Instructor and Teaching Assistant:

    Prof. Yanhua Li
    Email: yli15 at wpi.edu
    Website: http://wpi.edu/~yli15/

    Weekly Office hours:

    Tues 12:00pm-1:00pm;
    In person (Location: UH 384)

    Others by appointments

    Teaching Assistant (TA):
    Mingzhi Hu,
    Email: mhu3@wpi.edu

    Weekly Office hours:
    Mondays 10-11am on Zoom (Zoom link is available on Canvas);
    Wednesdays 12-1pm in-persion (Location: UH 341)
    Others by appointments

Course Description:

    [Topics.] Reinforcement Learning (RL) is an area of machine learning concerned with how agents take actions in an environment with a goal of maximizing some notion of “cumulative reward”. The problem, due to its generality, is studied in many disciplines, and applied in many domains, including robotics and industrial automation, marketing, education and training, health and medicine, text, speech, dialog systems, finance, among many others. In this course, we will cover topics including: Markov decision processes, reinforcement learning algorithms value function based, actor-critics, policy gradient methods, representations for reinforcement learning (including deep learning), and inverse reinforcement learning. The course project(s) will require the implementation and application of many of the algorithms discussed in class.

    [Recommended background.] This is an *advanced* graduate course which is primarily targeted for second (or higher) year Ph.D/MS graduate students. Suggested Prerequisites: Machine Learning (CS 539), and programming experience. Statistics at the undergraduate level, or permission of the instructor..

Textbook:

    The topic is evolving. Thus no one comprehensive text book exists that would contain the material we will study in this course. Instead we will be utilizing a variety of sources, including publications from the primary literature and book chapters. These manuscripts will be provided to the class and/or linked into our schedule.
    In particular, a number of the supporting readings will come from:
    Reinforcement Learning: An Introduction, Sutton and Barto, 2nd Edition. This is available for free here and references will refer to the final pdf version available here.
    Some other additional references that may be useful are listed below:
    Reinforcement Learning: State-of-the-Art, Marco Wiering and Martijn van Otterlo, Eds. [link]
    Artificial Intelligence: A Modern Approach, Stuart J. Russell and Peter Norvig. [link]
    Deep Learning, Ian Goodfellow, Yoshua Bengio, and Aaron Courville. [link]
    David Silver's course on Reiforcement Learning [link]

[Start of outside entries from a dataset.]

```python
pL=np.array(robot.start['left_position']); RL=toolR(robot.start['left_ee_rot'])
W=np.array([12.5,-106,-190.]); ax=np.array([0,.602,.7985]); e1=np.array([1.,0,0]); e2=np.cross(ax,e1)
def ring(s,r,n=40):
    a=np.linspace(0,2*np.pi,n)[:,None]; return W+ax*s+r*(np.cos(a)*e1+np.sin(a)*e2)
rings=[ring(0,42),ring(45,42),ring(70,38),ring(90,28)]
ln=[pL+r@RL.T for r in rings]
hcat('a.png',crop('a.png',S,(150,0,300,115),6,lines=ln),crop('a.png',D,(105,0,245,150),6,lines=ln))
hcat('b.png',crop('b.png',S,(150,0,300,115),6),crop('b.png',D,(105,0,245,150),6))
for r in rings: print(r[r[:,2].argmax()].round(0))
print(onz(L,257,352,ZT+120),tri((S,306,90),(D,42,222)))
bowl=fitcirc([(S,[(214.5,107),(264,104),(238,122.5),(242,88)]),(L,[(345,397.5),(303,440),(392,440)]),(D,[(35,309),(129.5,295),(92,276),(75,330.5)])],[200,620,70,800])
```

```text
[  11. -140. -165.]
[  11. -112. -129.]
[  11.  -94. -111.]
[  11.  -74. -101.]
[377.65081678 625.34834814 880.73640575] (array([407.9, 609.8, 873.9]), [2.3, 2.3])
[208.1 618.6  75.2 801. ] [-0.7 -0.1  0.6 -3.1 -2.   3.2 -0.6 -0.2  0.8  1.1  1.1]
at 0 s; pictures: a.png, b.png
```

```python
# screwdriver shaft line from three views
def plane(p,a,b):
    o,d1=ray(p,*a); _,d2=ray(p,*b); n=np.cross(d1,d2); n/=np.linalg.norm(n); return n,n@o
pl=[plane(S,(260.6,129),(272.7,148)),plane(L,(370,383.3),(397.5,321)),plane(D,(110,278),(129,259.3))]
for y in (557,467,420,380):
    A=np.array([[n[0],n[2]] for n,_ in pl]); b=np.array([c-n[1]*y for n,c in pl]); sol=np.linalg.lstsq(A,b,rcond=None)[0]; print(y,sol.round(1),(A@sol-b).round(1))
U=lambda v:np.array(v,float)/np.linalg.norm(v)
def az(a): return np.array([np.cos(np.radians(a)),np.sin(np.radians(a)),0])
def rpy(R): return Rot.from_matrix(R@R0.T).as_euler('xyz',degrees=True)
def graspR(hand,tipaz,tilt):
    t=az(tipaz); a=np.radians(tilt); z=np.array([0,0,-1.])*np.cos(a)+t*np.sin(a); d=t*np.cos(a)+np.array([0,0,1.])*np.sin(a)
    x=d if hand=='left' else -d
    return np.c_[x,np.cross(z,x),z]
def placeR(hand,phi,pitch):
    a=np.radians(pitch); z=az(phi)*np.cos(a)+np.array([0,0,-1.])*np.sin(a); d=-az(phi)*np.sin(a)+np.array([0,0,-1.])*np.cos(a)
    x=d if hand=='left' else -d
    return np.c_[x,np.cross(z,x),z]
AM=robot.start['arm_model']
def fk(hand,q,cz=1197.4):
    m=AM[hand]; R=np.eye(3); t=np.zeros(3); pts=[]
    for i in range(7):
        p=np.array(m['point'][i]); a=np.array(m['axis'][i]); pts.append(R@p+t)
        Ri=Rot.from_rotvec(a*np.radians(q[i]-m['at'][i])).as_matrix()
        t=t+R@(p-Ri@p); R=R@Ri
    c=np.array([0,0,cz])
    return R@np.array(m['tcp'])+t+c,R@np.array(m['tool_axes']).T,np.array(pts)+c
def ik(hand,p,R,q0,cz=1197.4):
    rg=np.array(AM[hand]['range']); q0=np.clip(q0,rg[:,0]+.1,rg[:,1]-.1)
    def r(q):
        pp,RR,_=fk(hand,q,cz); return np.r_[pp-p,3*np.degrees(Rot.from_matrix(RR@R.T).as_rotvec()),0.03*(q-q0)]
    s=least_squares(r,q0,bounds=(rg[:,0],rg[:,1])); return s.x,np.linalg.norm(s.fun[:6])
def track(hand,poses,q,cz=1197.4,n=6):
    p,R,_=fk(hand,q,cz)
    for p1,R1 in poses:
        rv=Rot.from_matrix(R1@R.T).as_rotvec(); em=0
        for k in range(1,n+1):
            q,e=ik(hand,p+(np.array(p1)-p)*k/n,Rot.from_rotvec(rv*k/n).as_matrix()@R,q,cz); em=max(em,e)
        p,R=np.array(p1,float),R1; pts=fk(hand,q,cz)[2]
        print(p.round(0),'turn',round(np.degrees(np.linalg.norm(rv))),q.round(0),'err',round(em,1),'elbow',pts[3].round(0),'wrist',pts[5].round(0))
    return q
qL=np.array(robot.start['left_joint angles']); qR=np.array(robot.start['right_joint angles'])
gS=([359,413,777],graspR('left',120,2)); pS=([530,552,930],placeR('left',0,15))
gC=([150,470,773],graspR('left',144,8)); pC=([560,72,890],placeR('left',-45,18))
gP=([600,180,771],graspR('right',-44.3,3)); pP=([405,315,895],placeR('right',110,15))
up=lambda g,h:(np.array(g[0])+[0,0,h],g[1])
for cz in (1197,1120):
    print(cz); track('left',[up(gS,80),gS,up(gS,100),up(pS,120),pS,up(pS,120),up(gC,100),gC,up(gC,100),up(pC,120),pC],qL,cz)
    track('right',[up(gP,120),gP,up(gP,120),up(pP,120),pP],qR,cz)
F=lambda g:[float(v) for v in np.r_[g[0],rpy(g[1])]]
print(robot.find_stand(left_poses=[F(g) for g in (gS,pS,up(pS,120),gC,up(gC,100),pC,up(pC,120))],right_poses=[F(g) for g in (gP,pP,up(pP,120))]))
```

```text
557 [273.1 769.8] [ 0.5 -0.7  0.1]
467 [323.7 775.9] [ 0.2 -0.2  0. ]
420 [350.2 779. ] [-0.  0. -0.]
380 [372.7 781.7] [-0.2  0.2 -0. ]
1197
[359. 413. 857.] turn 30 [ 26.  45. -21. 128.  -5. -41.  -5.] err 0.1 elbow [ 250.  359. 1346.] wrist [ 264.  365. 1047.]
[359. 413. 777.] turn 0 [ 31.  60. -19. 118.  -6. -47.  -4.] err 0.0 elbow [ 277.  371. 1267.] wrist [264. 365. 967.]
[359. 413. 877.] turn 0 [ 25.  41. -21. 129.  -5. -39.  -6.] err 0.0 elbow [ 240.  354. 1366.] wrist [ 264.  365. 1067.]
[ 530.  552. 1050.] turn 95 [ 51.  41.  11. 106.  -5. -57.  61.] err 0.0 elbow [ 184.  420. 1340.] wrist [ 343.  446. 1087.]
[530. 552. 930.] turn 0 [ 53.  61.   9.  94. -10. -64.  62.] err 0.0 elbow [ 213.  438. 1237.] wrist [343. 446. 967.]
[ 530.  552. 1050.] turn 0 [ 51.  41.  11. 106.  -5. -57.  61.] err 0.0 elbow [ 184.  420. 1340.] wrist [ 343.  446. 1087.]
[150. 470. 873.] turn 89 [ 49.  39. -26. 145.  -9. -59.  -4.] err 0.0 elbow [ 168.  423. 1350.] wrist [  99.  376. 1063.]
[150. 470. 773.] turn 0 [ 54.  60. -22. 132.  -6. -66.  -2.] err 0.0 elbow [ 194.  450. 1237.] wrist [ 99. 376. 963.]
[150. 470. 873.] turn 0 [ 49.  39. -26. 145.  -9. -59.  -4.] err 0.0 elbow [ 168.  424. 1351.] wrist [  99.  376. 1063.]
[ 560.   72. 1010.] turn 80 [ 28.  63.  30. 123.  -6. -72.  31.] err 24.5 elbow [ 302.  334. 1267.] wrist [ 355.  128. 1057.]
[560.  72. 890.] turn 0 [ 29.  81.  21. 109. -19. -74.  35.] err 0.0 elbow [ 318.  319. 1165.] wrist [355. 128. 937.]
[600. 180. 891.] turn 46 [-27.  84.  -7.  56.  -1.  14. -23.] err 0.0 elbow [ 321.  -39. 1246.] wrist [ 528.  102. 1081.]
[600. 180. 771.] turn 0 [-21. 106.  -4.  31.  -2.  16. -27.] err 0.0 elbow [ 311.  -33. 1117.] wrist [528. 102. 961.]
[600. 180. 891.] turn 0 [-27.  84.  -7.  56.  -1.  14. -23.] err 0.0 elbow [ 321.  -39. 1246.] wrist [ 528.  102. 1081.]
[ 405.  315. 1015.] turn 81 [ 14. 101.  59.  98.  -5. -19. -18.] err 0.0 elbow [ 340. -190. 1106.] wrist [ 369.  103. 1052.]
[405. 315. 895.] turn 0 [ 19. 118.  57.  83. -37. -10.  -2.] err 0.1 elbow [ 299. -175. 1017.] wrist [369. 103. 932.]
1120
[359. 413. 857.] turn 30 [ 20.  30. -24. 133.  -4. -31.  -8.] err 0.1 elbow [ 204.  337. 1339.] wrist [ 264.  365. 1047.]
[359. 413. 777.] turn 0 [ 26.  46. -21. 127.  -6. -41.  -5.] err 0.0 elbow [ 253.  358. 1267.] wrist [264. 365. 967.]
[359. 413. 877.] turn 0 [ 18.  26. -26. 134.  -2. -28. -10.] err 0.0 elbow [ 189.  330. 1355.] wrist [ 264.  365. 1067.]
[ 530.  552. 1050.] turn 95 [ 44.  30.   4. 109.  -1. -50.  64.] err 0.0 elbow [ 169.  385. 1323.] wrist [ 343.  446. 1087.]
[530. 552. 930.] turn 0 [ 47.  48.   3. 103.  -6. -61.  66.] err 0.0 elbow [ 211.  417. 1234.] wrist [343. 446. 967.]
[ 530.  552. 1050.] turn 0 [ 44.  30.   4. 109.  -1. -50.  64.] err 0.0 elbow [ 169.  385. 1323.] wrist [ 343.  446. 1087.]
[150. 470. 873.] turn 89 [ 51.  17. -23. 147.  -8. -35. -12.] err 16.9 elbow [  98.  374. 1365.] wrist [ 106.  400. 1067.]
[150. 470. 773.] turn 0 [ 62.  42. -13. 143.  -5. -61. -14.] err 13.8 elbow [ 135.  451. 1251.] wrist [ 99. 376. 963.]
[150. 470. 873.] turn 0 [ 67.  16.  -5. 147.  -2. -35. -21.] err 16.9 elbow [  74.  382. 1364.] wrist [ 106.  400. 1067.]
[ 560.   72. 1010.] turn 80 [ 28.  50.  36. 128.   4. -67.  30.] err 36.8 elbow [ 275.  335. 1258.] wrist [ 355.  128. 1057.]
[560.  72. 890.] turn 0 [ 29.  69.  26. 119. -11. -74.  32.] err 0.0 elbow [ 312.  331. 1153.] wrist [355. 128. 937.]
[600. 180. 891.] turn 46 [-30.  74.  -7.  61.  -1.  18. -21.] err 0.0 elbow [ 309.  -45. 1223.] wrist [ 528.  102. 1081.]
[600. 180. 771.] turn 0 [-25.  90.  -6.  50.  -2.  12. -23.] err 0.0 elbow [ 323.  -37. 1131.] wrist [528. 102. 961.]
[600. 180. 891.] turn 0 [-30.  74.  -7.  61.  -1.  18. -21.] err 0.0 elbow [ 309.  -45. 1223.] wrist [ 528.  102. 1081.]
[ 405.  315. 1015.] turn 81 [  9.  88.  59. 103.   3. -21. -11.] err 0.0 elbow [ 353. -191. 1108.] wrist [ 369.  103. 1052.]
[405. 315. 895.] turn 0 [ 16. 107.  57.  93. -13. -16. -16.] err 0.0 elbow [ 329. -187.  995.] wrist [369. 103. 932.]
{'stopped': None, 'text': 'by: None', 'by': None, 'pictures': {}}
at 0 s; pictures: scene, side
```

Coursework and Evaluation:

    The grading system for this course is A,B,C,D,F (without +/-).
    Oral Work: 10%.
    Quizzes/Exams: 30%.
    Class projects: 60% (Project 1 for 5%, Project 2 for 10%, Project 3 for 15%, Project 4 for 30%)
    Note:Please see more details of the breakdowns for each part in the grading page,and projects in the projects page.